April 17, 2022

Cleaning unwritten drafts

While headed towards a Chinese restaurant, I held my notebook tucked in between the warm fold of my arm. The notebook is a go-to object to grab when headed out the door on a solo excursion where I know I’ll be occupying a space meant for more folks than one.

Surely enough, I was sat at a four-person table in a packed place full of cheery, chatty citizens. I opened the brown, cloth-bound book and didn’t know what to scribble in the time before my tofu peppercorn dish would arrive.

Thinking of what to write had me writing down topics I could possibly write about. Here are those topics.

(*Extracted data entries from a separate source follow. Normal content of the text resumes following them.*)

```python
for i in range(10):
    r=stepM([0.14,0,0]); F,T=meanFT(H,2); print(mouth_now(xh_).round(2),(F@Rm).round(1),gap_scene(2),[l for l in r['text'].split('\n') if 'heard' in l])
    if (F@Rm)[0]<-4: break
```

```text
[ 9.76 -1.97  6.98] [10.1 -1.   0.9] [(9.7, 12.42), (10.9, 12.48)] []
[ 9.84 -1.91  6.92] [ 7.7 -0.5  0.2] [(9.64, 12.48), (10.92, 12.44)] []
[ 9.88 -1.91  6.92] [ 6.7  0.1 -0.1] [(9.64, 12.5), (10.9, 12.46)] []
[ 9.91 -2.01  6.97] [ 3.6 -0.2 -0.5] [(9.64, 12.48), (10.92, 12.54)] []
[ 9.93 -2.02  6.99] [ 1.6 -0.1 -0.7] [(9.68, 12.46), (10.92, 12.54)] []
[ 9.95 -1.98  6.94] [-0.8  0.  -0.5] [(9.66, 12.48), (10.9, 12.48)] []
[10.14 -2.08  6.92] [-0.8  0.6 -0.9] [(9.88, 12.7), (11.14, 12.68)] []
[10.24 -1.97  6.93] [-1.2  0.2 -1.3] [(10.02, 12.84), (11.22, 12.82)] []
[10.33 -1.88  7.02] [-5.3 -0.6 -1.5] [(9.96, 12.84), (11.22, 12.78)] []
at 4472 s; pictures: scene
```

I’m also including a slurry of pending post titles to clean up my drafts folder. At one point I thought these words would spur well-wrought articles, but instead they’ve occupied a digital graveyard. In case they might be a source for future thoughts, I wish to preserve them—while not allowing them to crowd the sacred canvas, the digital abyss, the zero-bit brain bin dot txt.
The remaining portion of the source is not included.